When she will marry me outside with the willow trees

And play the songs we made

They made me so

And I would love to see that day

Her day was mine


Like waking up in the morning and putting on this song while I make coffee. Dancing to the accordion and the cymbals and the trumpets. The sun shining in on me. It couldn’t be all bad, right?


How I’ve been really feeling lately is exactly like Camera Obscura’s new song, Lloyd, I’m Ready to Be Heartbroken


Hey Lloyd, I'm ready to be heartbroken

'Cause I can't see further than my own nose at this moment


Maybe sometimes we need to be selfish.

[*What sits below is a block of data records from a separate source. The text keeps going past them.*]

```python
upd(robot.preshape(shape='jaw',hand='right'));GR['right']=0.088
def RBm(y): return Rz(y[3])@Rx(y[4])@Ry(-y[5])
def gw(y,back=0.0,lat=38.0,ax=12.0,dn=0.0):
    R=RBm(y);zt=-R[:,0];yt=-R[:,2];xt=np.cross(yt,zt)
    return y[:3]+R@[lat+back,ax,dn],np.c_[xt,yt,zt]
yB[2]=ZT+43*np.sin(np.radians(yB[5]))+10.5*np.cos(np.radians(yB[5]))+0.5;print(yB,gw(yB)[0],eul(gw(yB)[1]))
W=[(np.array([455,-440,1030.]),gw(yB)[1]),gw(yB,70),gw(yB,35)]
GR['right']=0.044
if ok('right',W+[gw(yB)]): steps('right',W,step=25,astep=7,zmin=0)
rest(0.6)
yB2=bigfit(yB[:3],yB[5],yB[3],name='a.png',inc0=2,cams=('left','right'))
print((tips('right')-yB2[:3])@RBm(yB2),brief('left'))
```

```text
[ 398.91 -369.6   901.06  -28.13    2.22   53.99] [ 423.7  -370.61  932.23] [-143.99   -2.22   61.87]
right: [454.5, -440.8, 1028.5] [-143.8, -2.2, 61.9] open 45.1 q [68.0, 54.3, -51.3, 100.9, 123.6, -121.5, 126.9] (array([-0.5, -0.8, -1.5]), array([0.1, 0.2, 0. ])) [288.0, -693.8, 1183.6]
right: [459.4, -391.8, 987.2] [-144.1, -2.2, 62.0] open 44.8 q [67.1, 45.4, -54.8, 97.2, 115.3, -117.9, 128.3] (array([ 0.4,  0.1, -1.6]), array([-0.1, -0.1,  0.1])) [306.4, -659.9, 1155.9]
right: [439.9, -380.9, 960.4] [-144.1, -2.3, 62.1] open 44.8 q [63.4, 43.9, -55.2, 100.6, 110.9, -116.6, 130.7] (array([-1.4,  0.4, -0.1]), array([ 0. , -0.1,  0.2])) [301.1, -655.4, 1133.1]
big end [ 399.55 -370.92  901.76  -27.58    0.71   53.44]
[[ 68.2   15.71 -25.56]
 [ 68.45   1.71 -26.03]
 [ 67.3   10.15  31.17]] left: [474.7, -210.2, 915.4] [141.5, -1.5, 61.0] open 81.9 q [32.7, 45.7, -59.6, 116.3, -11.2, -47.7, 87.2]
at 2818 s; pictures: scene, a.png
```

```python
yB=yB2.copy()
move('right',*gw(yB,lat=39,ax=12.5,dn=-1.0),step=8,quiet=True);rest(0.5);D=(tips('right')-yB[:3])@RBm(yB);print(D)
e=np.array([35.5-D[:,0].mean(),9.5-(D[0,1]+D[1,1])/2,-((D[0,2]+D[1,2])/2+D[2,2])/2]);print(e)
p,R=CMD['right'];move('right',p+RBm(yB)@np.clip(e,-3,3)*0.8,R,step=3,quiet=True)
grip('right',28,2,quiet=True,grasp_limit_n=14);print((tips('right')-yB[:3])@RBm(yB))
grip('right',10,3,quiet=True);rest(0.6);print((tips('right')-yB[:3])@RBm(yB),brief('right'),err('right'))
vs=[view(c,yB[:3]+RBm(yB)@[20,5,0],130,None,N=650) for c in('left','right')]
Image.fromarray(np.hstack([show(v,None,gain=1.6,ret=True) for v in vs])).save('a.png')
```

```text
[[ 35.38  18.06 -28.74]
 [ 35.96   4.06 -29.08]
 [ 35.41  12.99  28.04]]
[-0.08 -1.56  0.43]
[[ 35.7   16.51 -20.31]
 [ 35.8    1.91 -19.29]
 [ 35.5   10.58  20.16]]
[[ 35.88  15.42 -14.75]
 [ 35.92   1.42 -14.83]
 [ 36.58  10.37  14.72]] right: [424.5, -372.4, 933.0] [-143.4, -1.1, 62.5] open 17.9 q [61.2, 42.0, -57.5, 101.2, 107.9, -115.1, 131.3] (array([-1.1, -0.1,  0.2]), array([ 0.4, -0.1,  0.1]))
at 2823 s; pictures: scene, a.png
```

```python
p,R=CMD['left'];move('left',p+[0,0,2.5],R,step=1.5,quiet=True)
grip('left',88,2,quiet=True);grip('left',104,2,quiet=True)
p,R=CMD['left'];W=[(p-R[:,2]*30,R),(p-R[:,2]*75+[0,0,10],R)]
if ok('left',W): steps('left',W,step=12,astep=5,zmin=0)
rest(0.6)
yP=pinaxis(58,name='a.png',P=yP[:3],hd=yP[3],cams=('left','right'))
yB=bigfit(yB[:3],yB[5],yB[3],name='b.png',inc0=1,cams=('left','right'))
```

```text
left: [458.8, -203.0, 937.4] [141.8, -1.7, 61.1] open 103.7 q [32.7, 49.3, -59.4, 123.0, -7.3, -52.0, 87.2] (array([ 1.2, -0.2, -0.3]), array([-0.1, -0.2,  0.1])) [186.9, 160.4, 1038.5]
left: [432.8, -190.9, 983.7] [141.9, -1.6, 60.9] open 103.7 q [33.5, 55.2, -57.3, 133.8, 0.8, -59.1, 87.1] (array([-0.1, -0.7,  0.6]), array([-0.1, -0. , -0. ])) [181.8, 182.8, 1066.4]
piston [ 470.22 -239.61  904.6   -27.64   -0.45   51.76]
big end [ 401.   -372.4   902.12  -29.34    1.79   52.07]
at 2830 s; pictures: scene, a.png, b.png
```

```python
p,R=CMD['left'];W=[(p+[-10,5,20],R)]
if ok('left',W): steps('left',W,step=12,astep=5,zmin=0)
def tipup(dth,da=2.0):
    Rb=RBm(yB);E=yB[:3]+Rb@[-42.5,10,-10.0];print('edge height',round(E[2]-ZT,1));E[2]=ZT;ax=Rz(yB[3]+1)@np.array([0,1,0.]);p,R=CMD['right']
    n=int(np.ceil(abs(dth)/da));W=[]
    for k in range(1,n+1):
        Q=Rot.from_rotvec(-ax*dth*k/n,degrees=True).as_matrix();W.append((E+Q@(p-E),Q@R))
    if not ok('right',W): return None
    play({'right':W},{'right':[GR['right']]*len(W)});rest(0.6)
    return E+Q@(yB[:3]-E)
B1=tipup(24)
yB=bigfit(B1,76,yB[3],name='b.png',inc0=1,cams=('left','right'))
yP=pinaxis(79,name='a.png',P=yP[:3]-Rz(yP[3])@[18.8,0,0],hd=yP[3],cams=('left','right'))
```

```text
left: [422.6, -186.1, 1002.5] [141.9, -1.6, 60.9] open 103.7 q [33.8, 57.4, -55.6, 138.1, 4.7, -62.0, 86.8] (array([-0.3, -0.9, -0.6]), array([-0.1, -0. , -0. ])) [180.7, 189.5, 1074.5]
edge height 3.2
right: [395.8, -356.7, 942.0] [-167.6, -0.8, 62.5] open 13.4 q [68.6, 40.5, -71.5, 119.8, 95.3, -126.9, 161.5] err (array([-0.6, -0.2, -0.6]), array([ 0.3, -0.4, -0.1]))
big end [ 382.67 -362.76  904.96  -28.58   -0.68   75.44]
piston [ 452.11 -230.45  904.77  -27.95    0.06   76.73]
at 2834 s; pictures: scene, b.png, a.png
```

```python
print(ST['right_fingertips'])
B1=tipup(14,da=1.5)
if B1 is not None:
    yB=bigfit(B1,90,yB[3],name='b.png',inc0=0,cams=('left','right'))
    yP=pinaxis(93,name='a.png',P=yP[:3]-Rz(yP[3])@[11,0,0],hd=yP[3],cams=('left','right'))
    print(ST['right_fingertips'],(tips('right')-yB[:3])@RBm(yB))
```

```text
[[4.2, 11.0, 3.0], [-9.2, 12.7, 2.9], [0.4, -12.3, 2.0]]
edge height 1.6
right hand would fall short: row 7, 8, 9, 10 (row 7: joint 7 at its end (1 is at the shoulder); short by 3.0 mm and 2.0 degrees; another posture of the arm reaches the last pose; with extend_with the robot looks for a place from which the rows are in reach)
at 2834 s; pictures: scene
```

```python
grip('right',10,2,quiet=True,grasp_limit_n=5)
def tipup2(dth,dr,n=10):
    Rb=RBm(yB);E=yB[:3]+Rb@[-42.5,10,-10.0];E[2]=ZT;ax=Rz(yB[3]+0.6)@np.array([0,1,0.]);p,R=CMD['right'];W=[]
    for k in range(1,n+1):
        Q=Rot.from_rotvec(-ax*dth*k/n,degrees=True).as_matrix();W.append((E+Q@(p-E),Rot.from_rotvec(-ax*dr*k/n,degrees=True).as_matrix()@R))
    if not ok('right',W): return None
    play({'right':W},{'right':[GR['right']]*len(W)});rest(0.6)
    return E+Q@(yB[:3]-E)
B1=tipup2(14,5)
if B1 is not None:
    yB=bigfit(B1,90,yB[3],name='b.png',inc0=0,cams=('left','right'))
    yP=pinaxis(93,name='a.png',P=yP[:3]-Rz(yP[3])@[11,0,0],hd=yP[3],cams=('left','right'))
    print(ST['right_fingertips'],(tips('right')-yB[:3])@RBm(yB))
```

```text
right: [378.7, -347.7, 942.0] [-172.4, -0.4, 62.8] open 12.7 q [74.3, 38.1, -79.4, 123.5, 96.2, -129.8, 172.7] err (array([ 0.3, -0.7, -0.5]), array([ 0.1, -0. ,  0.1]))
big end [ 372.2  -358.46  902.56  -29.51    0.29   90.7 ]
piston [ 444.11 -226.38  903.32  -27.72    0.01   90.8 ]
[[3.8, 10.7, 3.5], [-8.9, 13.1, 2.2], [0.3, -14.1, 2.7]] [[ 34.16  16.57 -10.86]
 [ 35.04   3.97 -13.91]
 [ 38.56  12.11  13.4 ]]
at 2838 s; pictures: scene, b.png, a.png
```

Maybe sometimes we’re allowed to not have foresight. To make choices that feel good in the short term, even if there will be consequences. We don’t always need to think about consequences. Sometimes we can throw ourselves into Lloyd, even if we know he’s going to break our heart.


Thanks for listening to me, as always. We’ll be back to our regularly scheduled programming soon, whatever that means.